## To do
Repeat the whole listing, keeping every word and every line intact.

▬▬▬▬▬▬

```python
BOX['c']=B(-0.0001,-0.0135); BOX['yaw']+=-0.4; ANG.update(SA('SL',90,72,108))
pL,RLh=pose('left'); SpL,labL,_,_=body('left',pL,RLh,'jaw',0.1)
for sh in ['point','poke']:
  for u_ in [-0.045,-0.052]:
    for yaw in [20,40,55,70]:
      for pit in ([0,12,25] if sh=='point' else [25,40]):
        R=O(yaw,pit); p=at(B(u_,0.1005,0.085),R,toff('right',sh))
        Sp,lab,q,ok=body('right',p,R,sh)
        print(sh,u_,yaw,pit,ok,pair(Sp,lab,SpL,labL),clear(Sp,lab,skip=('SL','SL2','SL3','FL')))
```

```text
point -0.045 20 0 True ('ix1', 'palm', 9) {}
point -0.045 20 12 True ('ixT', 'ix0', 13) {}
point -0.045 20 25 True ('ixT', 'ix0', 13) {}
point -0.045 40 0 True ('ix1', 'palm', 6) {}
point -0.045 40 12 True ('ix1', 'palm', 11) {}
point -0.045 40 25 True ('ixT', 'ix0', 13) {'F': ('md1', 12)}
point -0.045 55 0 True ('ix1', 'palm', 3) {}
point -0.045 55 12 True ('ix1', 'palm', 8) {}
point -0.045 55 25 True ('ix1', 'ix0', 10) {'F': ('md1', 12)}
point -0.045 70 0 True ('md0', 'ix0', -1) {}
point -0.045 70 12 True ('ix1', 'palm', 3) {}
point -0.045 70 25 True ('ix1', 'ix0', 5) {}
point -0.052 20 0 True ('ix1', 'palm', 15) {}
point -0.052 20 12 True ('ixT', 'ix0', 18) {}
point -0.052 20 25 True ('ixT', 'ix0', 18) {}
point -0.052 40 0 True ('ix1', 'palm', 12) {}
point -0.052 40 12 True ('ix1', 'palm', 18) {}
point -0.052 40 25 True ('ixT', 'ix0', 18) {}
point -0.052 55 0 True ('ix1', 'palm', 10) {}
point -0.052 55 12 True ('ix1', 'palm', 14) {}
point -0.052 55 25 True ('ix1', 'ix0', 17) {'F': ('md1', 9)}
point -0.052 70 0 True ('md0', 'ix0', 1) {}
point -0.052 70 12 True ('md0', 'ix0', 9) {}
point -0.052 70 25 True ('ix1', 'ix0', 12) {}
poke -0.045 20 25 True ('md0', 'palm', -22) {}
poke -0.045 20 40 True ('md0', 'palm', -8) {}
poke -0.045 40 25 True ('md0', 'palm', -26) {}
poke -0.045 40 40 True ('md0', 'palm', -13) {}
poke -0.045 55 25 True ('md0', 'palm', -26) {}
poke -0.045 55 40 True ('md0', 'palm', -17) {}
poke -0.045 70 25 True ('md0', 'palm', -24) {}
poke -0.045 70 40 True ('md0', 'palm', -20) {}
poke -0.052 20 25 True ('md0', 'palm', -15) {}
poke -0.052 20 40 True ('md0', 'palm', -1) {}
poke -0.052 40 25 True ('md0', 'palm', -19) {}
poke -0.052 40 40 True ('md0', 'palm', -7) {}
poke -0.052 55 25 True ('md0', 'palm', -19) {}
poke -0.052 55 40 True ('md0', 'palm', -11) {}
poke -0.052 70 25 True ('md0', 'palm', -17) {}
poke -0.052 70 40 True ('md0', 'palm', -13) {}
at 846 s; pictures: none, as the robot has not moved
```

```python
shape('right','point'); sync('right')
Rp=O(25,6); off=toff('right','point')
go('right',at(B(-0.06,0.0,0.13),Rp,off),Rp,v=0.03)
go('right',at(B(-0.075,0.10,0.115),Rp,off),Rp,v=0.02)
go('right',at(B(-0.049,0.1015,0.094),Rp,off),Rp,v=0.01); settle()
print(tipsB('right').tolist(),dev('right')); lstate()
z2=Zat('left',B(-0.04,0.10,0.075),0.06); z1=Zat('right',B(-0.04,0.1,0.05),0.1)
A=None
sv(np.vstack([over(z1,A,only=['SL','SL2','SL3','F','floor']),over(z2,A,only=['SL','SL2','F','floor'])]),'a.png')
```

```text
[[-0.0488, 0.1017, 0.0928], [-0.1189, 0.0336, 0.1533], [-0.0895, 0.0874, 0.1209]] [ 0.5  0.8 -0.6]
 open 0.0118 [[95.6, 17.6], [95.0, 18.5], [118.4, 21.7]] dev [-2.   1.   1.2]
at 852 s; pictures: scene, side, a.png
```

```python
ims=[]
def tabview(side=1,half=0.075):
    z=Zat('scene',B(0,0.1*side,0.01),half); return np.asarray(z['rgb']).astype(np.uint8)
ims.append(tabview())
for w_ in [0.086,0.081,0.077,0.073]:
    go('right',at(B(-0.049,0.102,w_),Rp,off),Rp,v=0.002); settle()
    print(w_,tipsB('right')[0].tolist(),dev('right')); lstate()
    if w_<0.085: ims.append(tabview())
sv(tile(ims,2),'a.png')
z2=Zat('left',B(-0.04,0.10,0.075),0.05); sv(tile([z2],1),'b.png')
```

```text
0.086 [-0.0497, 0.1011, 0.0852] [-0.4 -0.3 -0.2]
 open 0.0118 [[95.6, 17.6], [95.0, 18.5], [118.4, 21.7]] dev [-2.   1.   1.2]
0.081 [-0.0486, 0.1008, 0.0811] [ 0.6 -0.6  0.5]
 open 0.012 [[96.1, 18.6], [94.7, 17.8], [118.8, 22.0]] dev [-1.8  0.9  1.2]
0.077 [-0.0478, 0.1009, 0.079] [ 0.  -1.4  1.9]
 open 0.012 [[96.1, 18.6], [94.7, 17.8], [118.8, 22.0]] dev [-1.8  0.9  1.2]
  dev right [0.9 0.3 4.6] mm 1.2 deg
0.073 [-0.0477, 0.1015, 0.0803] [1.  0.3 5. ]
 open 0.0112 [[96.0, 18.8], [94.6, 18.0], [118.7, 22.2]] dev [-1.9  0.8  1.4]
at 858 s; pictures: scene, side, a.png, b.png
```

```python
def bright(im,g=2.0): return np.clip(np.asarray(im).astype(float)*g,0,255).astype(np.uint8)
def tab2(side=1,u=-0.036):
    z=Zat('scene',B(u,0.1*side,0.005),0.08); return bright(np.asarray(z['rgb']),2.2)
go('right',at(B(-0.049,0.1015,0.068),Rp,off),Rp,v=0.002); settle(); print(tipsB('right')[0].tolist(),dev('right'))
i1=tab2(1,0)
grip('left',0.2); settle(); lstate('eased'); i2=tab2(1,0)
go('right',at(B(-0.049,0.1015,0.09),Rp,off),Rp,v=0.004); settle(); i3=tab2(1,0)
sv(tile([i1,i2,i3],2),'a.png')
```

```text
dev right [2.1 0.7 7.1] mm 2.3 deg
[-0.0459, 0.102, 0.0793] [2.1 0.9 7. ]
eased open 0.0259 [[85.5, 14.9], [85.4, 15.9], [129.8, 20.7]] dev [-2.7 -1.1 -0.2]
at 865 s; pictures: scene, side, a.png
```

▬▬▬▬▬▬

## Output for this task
```python
BOX['c']=B(-0.0001,-0.0135); BOX['yaw']+=-0.4; ANG.update(SA('SL',90,72,108))
pL,RLh=pose('left'); SpL,labL,_,_=body('left',pL,RLh,'jaw',0.1)
for sh in ['point','poke']:
  for u_ in [-0.045,-0.052]:
    for yaw in [20,40,55,70]:
      for pit in ([0,12,25] if sh=='point' else [25,40]):
        R=O(yaw,pit); p=at(B(u_,0.1005,0.085),R,toff('right',sh))
        Sp,lab,q,ok=body('right',p,R,sh)
        print(sh,u_,yaw,pit,ok,pair(Sp,lab,SpL,labL),clear(Sp,lab,skip=('SL','SL2','SL3','FL')))
```

```text
point -0.045 20 0 True ('ix1', 'palm', 9) {}
point -0.045 20 12 True ('ixT', 'ix0', 13) {}
point -0.045 20 25 True ('ixT', 'ix0', 13) {}
point -0.045 40 0 True ('ix1', 'palm', 6) {}
point -0.045 40 12 True ('ix1', 'palm', 11) {}
point -0.045 40 25 True ('ixT', 'ix0', 13) {'F': ('md1', 12)}
point -0.045 55 0 True ('ix1', 'palm', 3) {}
point -0.045 55 12 True ('ix1', 'palm', 8) {}
point -0.045 55 25 True ('ix1', 'ix0', 10) {'F': ('md1', 12)}
point -0.045 70 0 True ('md0', 'ix0', -1) {}
point -0.045 70 12 True ('ix1', 'palm', 3) {}
point -0.045 70 25 True ('ix1', 'ix0', 5) {}
point -0.052 20 0 True ('ix1', 'palm', 15) {}
point -0.052 20 12 True ('ixT', 'ix0', 18) {}
point -0.052 20 25 True ('ixT', 'ix0', 18) {}
point -0.052 40 0 True ('ix1', 'palm', 12) {}
point -0.052 40 12 True ('ix1', 'palm', 18) {}
point -0.052 40 25 True ('ixT', 'ix0', 18) {}
point -0.052 55 0 True ('ix1', 'palm', 10) {}
point -0.052 55 12 True ('ix1', 'palm', 14) {}
point -0.052 55 25 True ('ix1', 'ix0', 17) {'F': ('md1', 9)}
point -0.052 70 0 True ('md0', 'ix0', 1) {}
point -0.052 70 12 True ('md0', 'ix0', 9) {}
point -0.052 70 25 True ('ix1', 'ix0', 12) {}
poke -0.045 20 25 True ('md0', 'palm', -22) {}
poke -0.045 20 40 True ('md0', 'palm', -8) {}
poke -0.045 40 25 True ('md0', 'palm', -26) {}
poke -0.045 40 40 True ('md0', 'palm', -13) {}
poke -0.045 55 25 True ('md0', 'palm', -26) {}
poke -0.045 55 40 True ('md0', 'palm', -17) {}
poke -0.045 70 25 True ('md0', 'palm', -24) {}
poke -0.045 70 40 True ('md0', 'palm', -20) {}
poke -0.052 20 25 True ('md0', 'palm', -15) {}
poke -0.052 20 40 True ('md0', 'palm', -1) {}
poke -0.052 40 25 True ('md0', 'palm', -19) {}
poke -0.052 40 40 True ('md0', 'palm', -7) {}
poke -0.052 55 25 True ('md0', 'palm', -19) {}
poke -0.052 55 40 True ('md0', 'palm', -11) {}
poke -0.052 70 25 True ('md0', 'palm', -17) {}
poke -0.052 70 40 True ('md0', 'palm', -13) {}
at 846 s; pictures: none, as the robot has not moved
```

```python
shape('right','point'); sync('right')
Rp=O(25,6); off=toff('right','point')
go('right',at(B(-0.06,0.0,0.13),Rp,off),Rp,v=0.03)
go('right',at(B(-0.075,0.10,0.115),Rp,off),Rp,v=0.02)
go('right',at(B(-0.049,0.1015,0.094),Rp,off),Rp,v=0.01); settle()
print(tipsB('right').tolist(),dev('right')); lstate()
z2=Zat('left',B(-0.04,0.10,0.075),0.06); z1=Zat('right',B(-0.04,0.1,0.05),0.1)
A=None
sv(np.vstack([over(z1,A,only=['SL','SL2','SL3','F','floor']),over(z2,A,only=['SL','SL2','F','floor'])]),'a.png')
```

```text
[[-0.0488, 0.1017, 0.0928], [-0.1189, 0.0336, 0.1533], [-0.0895, 0.0874, 0.1209]] [ 0.5  0.8 -0.6]
 open 0.0118 [[95.6, 17.6], [95.0, 18.5], [118.4, 21.7]] dev [-2.   1.   1.2]
at 852 s; pictures: scene, side, a.png
```

```python
ims=[]
def tabview(side=1,half=0.075):
    z=Zat('scene',B(0,0.1*side,0.01),half); return np.asarray(z['rgb']).astype(np.uint8)
ims.append(tabview())
for w_ in [0.086,0.081,0.077,0.073]:
    go('right',at(B(-0.049,0.102,w_),Rp,off),Rp,v=0.002); settle()
    print(w_,tipsB('right')[0].tolist(),dev('right')); lstate()
    if w_<0.085: ims.append(tabview())
sv(tile(ims,2),'a.png')
z2=Zat('left',B(-0.04,0.10,0.075),0.05); sv(tile([z2],1),'b.png')
```

```text
0.086 [-0.0497, 0.1011, 0.0852] [-0.4 -0.3 -0.2]
 open 0.0118 [[95.6, 17.6], [95.0, 18.5], [118.4, 21.7]] dev [-2.   1.   1.2]
0.081 [-0.0486, 0.1008, 0.0811] [ 0.6 -0.6  0.5]
 open 0.012 [[96.1, 18.6], [94.7, 17.8], [118.8, 22.0]] dev [-1.8  0.9  1.2]
0.077 [-0.0478, 0.1009, 0.079] [ 0.  -1.4  1.9]
 open 0.012 [[96.1, 18.6], [94.7, 17.8], [118.8, 22.0]] dev [-1.8  0.9  1.2]
  dev right [0.9 0.3 4.6] mm 1.2 deg
0.073 [-0.0477, 0.1015, 0.0803] [1.  0.3 5. ]
 open 0.0112 [[96.0, 18.8], [94.6, 18.0], [118.7, 22.2]] dev [-1.9  0.8  1.4]
at 858 s; pictures: scene, side, a.png, b.png
```

```python
def bright(im,g=2.0): return np.clip(np.asarray(im).astype(float)*g,0,255).astype(np.uint8)
def tab2(side=1,u=-0.036):
    z=Zat('scene',B(u,0.1*side,0.005),0.08); return bright(np.asarray(z['rgb']),2.2)
go('right',at(B(-0.049,0.1015,0.068),Rp,off),Rp,v=0.002); settle(); print(tipsB('right')[0].tolist(),dev('right'))
i1=tab2(1,0)
grip('left',0.2); settle(); lstate('eased'); i2=tab2(1,0)
go('right',at(B(-0.049,0.1015,0.09),Rp,off),Rp,v=0.004); settle(); i3=tab2(1,0)
sv(tile([i1,i2,i3],2),'a.png')
```

```text
dev right [2.1 0.7 7.1] mm 2.3 deg
[-0.0459, 0.102, 0.0793] [2.1 0.9 7. ]
eased open 0.0259 [[85.5, 14.9], [85.4, 15.9], [129.8, 20.7]] dev [-2.7 -1.1 -0.2]
at 865 s; pictures: scene, side, a.png
```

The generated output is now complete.